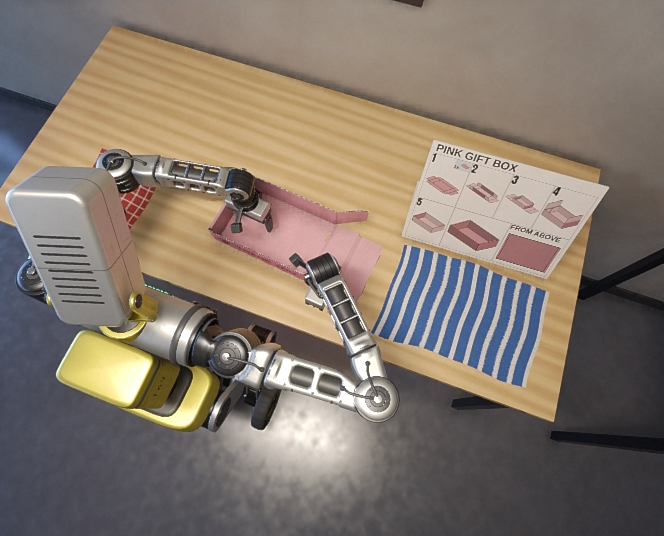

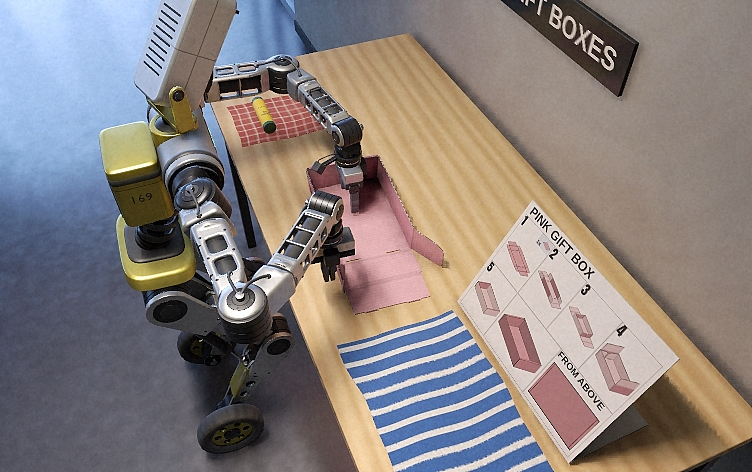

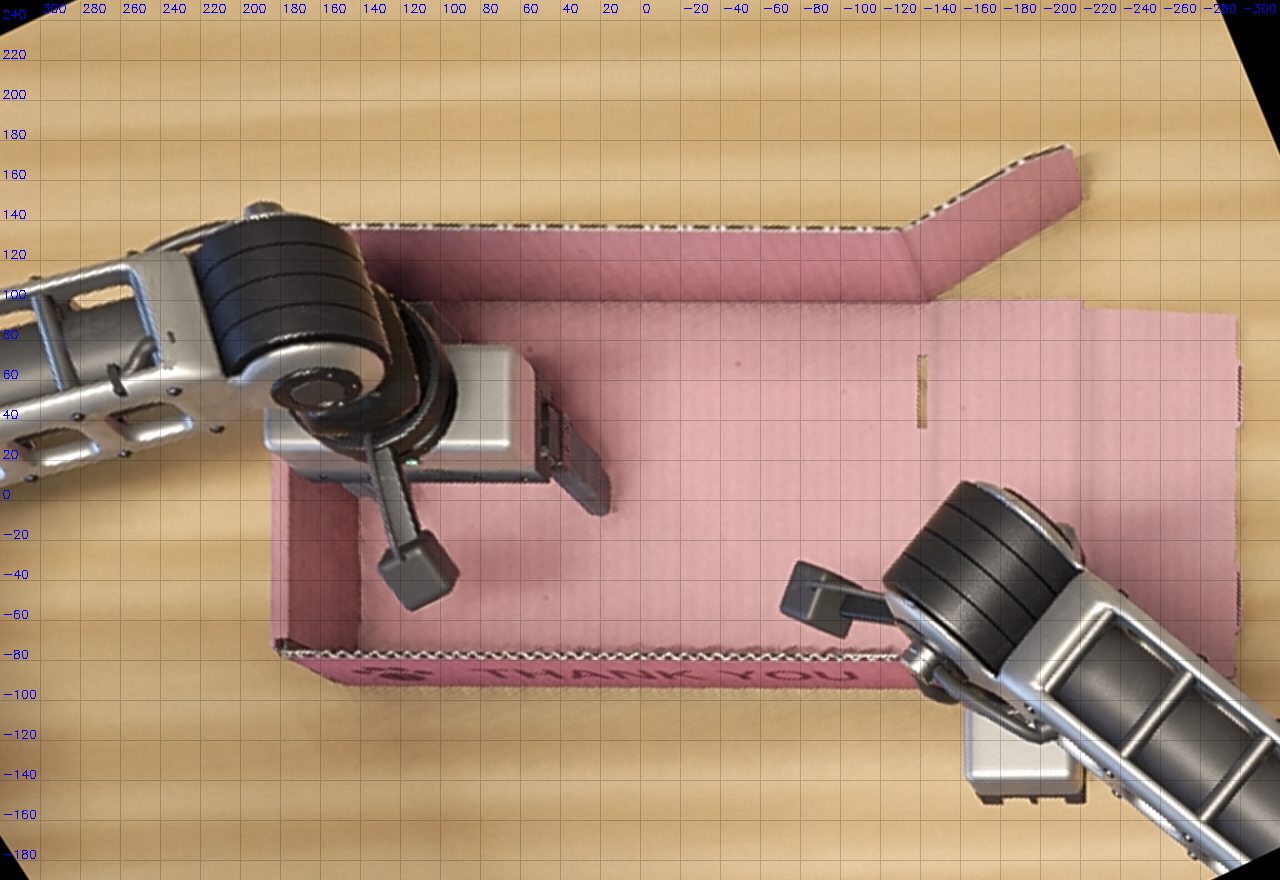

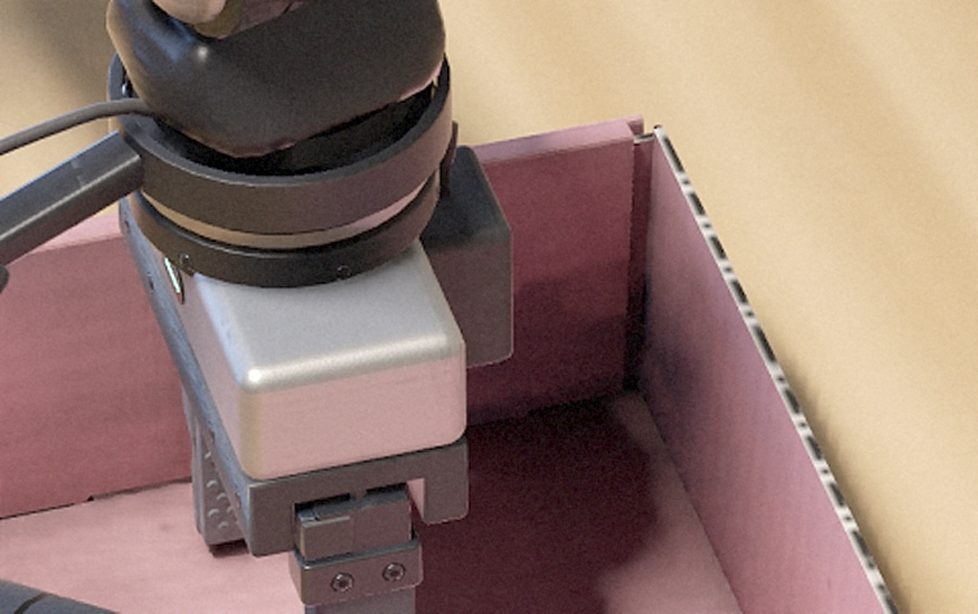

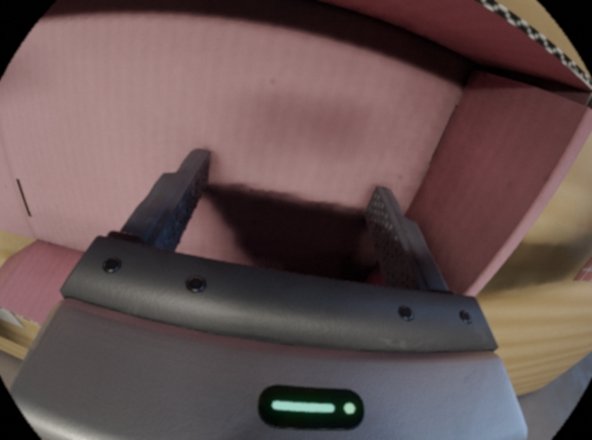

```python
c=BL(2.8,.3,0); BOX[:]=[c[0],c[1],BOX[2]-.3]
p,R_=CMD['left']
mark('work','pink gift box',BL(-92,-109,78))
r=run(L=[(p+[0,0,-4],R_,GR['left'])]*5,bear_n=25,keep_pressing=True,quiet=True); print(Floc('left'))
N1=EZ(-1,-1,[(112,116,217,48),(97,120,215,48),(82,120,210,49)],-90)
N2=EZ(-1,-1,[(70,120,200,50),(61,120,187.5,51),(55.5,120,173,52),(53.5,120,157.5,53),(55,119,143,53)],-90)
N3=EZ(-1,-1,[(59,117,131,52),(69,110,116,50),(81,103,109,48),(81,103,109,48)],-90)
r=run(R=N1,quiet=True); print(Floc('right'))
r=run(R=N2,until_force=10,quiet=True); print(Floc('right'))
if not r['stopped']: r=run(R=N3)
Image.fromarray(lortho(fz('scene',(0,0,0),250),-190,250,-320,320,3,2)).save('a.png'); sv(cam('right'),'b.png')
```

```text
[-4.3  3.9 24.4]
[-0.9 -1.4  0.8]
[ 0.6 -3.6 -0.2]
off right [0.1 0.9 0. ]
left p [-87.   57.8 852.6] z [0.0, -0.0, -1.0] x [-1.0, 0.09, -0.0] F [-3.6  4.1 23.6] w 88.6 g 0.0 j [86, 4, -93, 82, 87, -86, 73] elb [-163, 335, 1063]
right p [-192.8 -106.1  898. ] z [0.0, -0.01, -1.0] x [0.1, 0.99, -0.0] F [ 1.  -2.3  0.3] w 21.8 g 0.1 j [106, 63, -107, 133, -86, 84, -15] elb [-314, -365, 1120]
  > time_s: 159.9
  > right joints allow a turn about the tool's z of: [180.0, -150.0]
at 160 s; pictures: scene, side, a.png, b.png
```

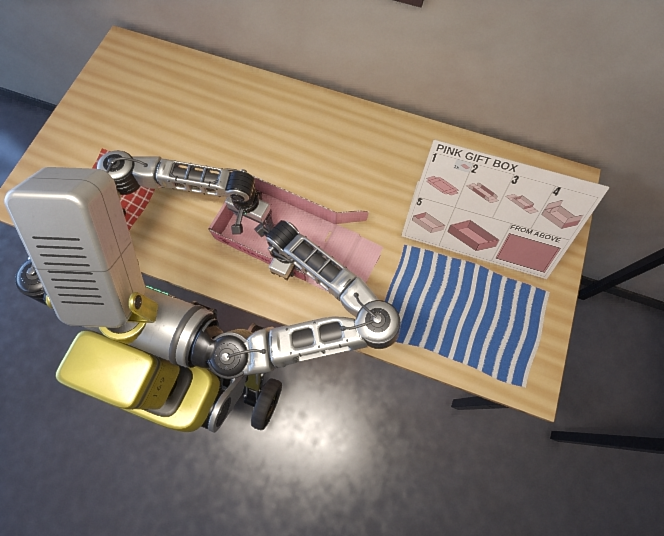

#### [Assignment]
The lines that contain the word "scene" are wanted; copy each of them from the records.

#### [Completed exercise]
Image.fromarray(lortho(fz('scene',(0,0,0),250),-190,250,-320,320,3,2)).save('a.png'); sv(cam('right'),'b.png')
at 160 s; pictures: scene, side, a.png, b.png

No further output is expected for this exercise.